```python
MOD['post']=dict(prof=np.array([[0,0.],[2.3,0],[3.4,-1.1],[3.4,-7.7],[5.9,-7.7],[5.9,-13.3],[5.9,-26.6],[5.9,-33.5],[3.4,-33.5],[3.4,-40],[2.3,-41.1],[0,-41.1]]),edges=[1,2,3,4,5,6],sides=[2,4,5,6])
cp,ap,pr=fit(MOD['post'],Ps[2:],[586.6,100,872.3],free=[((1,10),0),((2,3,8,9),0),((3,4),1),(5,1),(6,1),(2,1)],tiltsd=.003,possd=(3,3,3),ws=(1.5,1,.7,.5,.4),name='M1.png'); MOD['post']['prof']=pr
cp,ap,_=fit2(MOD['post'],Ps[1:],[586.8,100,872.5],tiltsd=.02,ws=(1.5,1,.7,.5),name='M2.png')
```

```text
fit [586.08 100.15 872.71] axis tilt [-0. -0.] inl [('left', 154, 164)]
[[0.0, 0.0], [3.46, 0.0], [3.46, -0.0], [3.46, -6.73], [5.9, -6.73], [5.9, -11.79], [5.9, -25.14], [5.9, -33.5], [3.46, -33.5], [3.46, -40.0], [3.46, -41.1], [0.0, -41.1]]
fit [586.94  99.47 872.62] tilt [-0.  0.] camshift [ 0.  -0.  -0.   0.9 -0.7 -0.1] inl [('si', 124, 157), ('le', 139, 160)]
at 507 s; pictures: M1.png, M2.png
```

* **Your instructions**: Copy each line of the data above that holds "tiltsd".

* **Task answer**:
cp,ap,pr=fit(MOD['post'],Ps[2:],[586.6,100,872.3],free=[((1,10),0),((2,3,8,9),0),((3,4),1),(5,1),(6,1),(2,1)],tiltsd=.003,possd=(3,3,3),ws=(1.5,1,.7,.5,.4),name='M1.png'); MOD['post']['prof']=pr
cp,ap,_=fit2(MOD['post'],Ps[1:],[586.8,100,872.5],tiltsd=.02,ws=(1.5,1,.7,.5),name='M2.png')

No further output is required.